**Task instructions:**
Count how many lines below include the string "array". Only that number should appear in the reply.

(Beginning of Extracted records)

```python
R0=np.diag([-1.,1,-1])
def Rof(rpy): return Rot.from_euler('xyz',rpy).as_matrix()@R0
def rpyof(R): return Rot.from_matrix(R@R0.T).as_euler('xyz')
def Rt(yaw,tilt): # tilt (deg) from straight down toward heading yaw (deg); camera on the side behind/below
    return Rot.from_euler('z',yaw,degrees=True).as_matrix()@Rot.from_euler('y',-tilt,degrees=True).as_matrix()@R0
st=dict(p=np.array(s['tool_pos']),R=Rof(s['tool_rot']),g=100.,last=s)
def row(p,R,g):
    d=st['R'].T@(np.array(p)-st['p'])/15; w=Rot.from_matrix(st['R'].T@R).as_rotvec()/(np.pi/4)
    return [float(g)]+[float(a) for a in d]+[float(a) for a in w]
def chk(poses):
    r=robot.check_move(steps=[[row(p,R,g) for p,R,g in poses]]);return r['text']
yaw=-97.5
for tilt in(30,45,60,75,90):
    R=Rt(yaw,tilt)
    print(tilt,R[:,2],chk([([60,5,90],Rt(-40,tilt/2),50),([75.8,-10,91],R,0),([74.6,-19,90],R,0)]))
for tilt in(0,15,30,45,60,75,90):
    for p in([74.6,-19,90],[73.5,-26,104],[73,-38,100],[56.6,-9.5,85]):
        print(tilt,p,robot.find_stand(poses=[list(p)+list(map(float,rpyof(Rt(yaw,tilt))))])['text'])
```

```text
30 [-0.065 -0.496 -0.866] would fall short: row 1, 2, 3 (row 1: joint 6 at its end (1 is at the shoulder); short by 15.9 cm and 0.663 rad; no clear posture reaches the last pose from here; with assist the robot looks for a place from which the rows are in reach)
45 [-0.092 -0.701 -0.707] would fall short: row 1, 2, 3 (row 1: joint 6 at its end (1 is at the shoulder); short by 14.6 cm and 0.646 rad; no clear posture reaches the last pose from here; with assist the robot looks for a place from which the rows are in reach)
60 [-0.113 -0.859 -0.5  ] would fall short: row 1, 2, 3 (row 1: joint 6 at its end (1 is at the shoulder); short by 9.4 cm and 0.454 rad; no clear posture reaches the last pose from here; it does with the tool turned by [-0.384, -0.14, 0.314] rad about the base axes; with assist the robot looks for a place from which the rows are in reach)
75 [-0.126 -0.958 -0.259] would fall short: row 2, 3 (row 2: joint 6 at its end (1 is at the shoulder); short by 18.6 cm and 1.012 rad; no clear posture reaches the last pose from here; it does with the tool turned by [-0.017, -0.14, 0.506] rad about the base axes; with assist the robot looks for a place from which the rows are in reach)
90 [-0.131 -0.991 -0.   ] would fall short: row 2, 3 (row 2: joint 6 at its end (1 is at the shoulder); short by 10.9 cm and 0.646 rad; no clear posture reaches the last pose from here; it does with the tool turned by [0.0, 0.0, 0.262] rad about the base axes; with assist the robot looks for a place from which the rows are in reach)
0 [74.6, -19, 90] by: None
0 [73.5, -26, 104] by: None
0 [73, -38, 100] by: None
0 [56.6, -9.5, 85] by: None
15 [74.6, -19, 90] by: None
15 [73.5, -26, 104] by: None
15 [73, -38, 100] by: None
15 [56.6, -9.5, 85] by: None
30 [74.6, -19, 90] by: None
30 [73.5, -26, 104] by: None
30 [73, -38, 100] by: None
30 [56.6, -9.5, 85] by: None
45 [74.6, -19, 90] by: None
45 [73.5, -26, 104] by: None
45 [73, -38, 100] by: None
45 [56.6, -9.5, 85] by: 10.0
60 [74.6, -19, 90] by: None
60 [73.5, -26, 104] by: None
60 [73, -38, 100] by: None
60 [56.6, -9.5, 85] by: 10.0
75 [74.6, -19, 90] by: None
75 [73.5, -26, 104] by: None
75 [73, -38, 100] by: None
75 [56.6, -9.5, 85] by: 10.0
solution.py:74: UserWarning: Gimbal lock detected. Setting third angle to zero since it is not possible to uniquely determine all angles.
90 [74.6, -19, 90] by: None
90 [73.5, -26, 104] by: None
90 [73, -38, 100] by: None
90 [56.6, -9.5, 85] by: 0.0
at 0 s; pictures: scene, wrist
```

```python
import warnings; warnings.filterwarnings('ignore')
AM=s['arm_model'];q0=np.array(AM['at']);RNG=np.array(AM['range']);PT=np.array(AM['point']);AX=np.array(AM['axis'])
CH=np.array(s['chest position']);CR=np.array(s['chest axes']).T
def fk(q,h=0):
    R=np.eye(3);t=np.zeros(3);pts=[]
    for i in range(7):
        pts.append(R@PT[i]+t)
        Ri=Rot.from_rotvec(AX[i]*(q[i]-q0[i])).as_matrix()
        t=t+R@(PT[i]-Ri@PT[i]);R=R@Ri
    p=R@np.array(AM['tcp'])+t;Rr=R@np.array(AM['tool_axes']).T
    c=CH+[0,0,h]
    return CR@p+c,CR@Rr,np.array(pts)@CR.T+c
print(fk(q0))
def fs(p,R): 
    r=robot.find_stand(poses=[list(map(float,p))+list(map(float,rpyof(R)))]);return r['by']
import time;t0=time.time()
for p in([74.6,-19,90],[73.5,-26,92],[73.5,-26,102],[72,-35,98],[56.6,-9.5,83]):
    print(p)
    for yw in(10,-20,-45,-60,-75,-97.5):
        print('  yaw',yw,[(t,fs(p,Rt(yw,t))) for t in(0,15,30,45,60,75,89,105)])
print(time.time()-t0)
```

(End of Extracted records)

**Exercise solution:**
6